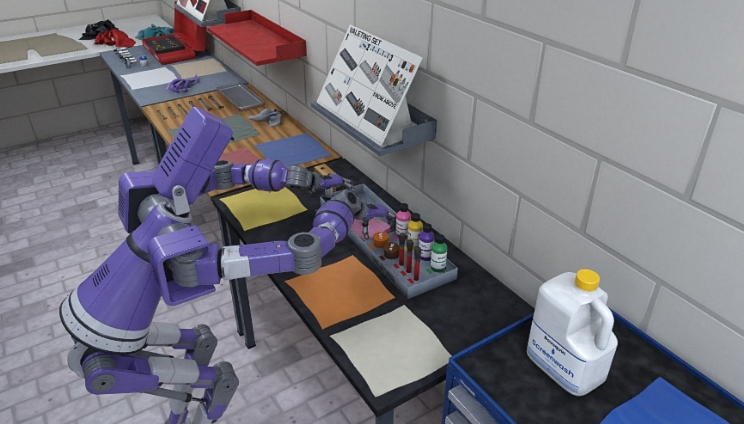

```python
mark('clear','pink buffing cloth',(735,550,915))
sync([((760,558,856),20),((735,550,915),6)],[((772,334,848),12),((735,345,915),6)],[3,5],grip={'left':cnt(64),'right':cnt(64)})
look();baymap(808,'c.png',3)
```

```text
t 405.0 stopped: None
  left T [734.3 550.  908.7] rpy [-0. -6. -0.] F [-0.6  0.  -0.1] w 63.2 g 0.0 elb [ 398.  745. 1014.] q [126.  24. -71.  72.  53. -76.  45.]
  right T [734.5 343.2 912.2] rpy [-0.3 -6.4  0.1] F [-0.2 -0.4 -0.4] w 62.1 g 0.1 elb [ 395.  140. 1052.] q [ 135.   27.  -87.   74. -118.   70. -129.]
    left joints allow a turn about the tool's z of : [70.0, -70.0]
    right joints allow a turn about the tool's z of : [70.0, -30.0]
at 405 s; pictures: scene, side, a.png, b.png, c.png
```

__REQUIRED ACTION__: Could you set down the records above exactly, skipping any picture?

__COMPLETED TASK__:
```python
mark('clear','pink buffing cloth',(735,550,915))
sync([((760,558,856),20),((735,550,915),6)],[((772,334,848),12),((735,345,915),6)],[3,5],grip={'left':cnt(64),'right':cnt(64)})
look();baymap(808,'c.png',3)
```

```text
t 405.0 stopped: None
  left T [734.3 550.  908.7] rpy [-0. -6. -0.] F [-0.6  0.  -0.1] w 63.2 g 0.0 elb [ 398.  745. 1014.] q [126.  24. -71.  72.  53. -76.  45.]
  right T [734.5 343.2 912.2] rpy [-0.3 -6.4  0.1] F [-0.2 -0.4 -0.4] w 62.1 g 0.1 elb [ 395.  140. 1052.] q [ 135.   27.  -87.   74. -118.   70. -129.]
    left joints allow a turn about the tool's z of : [70.0, -70.0]
    right joints allow a turn about the tool's z of : [70.0, -30.0]
at 405 s; pictures: scene, side, a.png, b.png, c.png
```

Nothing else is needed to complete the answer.